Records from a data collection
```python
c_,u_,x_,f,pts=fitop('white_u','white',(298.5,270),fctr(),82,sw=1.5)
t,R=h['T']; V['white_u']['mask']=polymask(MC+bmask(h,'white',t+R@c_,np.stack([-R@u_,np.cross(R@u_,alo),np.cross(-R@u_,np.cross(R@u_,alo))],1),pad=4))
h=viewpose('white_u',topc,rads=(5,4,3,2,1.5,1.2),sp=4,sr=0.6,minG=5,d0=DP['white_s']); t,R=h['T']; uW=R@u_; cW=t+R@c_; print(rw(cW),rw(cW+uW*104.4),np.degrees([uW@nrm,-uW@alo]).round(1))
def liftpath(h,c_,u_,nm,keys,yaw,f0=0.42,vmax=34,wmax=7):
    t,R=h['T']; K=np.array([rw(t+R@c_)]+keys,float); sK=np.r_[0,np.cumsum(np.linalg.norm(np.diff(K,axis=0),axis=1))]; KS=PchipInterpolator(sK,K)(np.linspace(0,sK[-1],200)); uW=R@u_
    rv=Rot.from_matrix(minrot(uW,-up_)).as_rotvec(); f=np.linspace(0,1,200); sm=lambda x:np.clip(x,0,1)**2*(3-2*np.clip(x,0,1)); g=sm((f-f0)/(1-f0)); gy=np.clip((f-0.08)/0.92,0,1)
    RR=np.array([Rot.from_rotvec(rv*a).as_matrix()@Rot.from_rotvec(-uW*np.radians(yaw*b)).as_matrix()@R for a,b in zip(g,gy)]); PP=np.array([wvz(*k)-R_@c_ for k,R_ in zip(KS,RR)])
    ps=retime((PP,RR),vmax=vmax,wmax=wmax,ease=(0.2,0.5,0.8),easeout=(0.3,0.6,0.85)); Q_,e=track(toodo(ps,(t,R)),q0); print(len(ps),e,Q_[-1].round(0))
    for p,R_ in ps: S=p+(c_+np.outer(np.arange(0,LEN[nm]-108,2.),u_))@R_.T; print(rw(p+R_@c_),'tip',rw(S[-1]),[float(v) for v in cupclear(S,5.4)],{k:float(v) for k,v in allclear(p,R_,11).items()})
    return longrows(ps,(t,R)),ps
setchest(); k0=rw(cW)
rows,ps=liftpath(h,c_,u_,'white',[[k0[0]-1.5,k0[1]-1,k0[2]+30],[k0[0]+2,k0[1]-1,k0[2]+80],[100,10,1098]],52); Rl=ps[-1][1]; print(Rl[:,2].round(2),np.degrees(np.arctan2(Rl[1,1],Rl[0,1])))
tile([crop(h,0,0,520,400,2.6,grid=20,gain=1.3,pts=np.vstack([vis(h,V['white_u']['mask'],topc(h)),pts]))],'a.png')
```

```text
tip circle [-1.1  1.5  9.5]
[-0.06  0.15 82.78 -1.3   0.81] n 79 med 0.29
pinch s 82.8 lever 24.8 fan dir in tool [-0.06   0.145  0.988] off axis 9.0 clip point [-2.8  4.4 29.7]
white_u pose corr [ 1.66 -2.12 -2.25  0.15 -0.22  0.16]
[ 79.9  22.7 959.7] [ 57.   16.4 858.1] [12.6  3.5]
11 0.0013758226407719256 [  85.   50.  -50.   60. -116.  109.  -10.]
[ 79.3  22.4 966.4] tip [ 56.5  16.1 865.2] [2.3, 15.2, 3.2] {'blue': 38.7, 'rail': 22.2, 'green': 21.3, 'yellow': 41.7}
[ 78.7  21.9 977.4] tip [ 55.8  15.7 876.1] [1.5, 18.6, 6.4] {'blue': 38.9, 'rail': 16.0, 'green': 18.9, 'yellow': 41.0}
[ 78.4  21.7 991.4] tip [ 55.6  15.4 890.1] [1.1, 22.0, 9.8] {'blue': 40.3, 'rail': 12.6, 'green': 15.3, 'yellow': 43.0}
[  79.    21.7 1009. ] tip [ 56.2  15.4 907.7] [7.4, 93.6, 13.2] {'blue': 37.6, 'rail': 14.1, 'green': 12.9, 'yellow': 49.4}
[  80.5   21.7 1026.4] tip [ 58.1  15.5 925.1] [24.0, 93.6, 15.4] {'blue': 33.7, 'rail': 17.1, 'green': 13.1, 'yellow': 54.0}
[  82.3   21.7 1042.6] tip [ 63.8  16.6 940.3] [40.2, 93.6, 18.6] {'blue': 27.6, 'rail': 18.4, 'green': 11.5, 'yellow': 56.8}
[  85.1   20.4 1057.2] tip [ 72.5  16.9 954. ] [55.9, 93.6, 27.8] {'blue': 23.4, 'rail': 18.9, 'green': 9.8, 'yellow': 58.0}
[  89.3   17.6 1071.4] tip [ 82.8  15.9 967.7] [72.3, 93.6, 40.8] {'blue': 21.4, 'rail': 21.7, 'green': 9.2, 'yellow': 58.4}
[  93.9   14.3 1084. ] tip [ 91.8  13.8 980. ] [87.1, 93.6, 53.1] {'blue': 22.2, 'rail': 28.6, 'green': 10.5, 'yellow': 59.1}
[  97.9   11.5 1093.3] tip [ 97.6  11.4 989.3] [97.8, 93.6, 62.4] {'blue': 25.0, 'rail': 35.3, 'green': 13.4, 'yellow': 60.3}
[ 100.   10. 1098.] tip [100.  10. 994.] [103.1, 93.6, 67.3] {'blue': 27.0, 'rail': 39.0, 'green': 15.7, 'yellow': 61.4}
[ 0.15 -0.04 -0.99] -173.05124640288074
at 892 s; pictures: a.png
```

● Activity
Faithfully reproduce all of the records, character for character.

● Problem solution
```python
c_,u_,x_,f,pts=fitop('white_u','white',(298.5,270),fctr(),82,sw=1.5)
t,R=h['T']; V['white_u']['mask']=polymask(MC+bmask(h,'white',t+R@c_,np.stack([-R@u_,np.cross(R@u_,alo),np.cross(-R@u_,np.cross(R@u_,alo))],1),pad=4))
h=viewpose('white_u',topc,rads=(5,4,3,2,1.5,1.2),sp=4,sr=0.6,minG=5,d0=DP['white_s']); t,R=h['T']; uW=R@u_; cW=t+R@c_; print(rw(cW),rw(cW+uW*104.4),np.degrees([uW@nrm,-uW@alo]).round(1))
def liftpath(h,c_,u_,nm,keys,yaw,f0=0.42,vmax=34,wmax=7):
    t,R=h['T']; K=np.array([rw(t+R@c_)]+keys,float); sK=np.r_[0,np.cumsum(np.linalg.norm(np.diff(K,axis=0),axis=1))]; KS=PchipInterpolator(sK,K)(np.linspace(0,sK[-1],200)); uW=R@u_
    rv=Rot.from_matrix(minrot(uW,-up_)).as_rotvec(); f=np.linspace(0,1,200); sm=lambda x:np.clip(x,0,1)**2*(3-2*np.clip(x,0,1)); g=sm((f-f0)/(1-f0)); gy=np.clip((f-0.08)/0.92,0,1)
    RR=np.array([Rot.from_rotvec(rv*a).as_matrix()@Rot.from_rotvec(-uW*np.radians(yaw*b)).as_matrix()@R for a,b in zip(g,gy)]); PP=np.array([wvz(*k)-R_@c_ for k,R_ in zip(KS,RR)])
    ps=retime((PP,RR),vmax=vmax,wmax=wmax,ease=(0.2,0.5,0.8),easeout=(0.3,0.6,0.85)); Q_,e=track(toodo(ps,(t,R)),q0); print(len(ps),e,Q_[-1].round(0))
    for p,R_ in ps: S=p+(c_+np.outer(np.arange(0,LEN[nm]-108,2.),u_))@R_.T; print(rw(p+R_@c_),'tip',rw(S[-1]),[float(v) for v in cupclear(S,5.4)],{k:float(v) for k,v in allclear(p,R_,11).items()})
    return longrows(ps,(t,R)),ps
setchest(); k0=rw(cW)
rows,ps=liftpath(h,c_,u_,'white',[[k0[0]-1.5,k0[1]-1,k0[2]+30],[k0[0]+2,k0[1]-1,k0[2]+80],[100,10,1098]],52); Rl=ps[-1][1]; print(Rl[:,2].round(2),np.degrees(np.arctan2(Rl[1,1],Rl[0,1])))
tile([crop(h,0,0,520,400,2.6,grid=20,gain=1.3,pts=np.vstack([vis(h,V['white_u']['mask'],topc(h)),pts]))],'a.png')
```

```text
tip circle [-1.1  1.5  9.5]
[-0.06  0.15 82.78 -1.3   0.81] n 79 med 0.29
pinch s 82.8 lever 24.8 fan dir in tool [-0.06   0.145  0.988] off axis 9.0 clip point [-2.8  4.4 29.7]
white_u pose corr [ 1.66 -2.12 -2.25  0.15 -0.22  0.16]
[ 79.9  22.7 959.7] [ 57.   16.4 858.1] [12.6  3.5]
11 0.0013758226407719256 [  85.   50.  -50.   60. -116.  109.  -10.]
[ 79.3  22.4 966.4] tip [ 56.5  16.1 865.2] [2.3, 15.2, 3.2] {'blue': 38.7, 'rail': 22.2, 'green': 21.3, 'yellow': 41.7}
[ 78.7  21.9 977.4] tip [ 55.8  15.7 876.1] [1.5, 18.6, 6.4] {'blue': 38.9, 'rail': 16.0, 'green': 18.9, 'yellow': 41.0}
[ 78.4  21.7 991.4] tip [ 55.6  15.4 890.1] [1.1, 22.0, 9.8] {'blue': 40.3, 'rail': 12.6, 'green': 15.3, 'yellow': 43.0}
[  79.    21.7 1009. ] tip [ 56.2  15.4 907.7] [7.4, 93.6, 13.2] {'blue': 37.6, 'rail': 14.1, 'green': 12.9, 'yellow': 49.4}
[  80.5   21.7 1026.4] tip [ 58.1  15.5 925.1] [24.0, 93.6, 15.4] {'blue': 33.7, 'rail': 17.1, 'green': 13.1, 'yellow': 54.0}
[  82.3   21.7 1042.6] tip [ 63.8  16.6 940.3] [40.2, 93.6, 18.6] {'blue': 27.6, 'rail': 18.4, 'green': 11.5, 'yellow': 56.8}
[  85.1   20.4 1057.2] tip [ 72.5  16.9 954. ] [55.9, 93.6, 27.8] {'blue': 23.4, 'rail': 18.9, 'green': 9.8, 'yellow': 58.0}
[  89.3   17.6 1071.4] tip [ 82.8  15.9 967.7] [72.3, 93.6, 40.8] {'blue': 21.4, 'rail': 21.7, 'green': 9.2, 'yellow': 58.4}
[  93.9   14.3 1084. ] tip [ 91.8  13.8 980. ] [87.1, 93.6, 53.1] {'blue': 22.2, 'rail': 28.6, 'green': 10.5, 'yellow': 59.1}
[  97.9   11.5 1093.3] tip [ 97.6  11.4 989.3] [97.8, 93.6, 62.4] {'blue': 25.0, 'rail': 35.3, 'green': 13.4, 'yellow': 60.3}
[ 100.   10. 1098.] tip [100.  10. 994.] [103.1, 93.6, 67.3] {'blue': 27.0, 'rail': 39.0, 'green': 15.7, 'yellow': 61.4}
[ 0.15 -0.04 -0.99] -173.05124640288074
at 892 s; pictures: a.png
```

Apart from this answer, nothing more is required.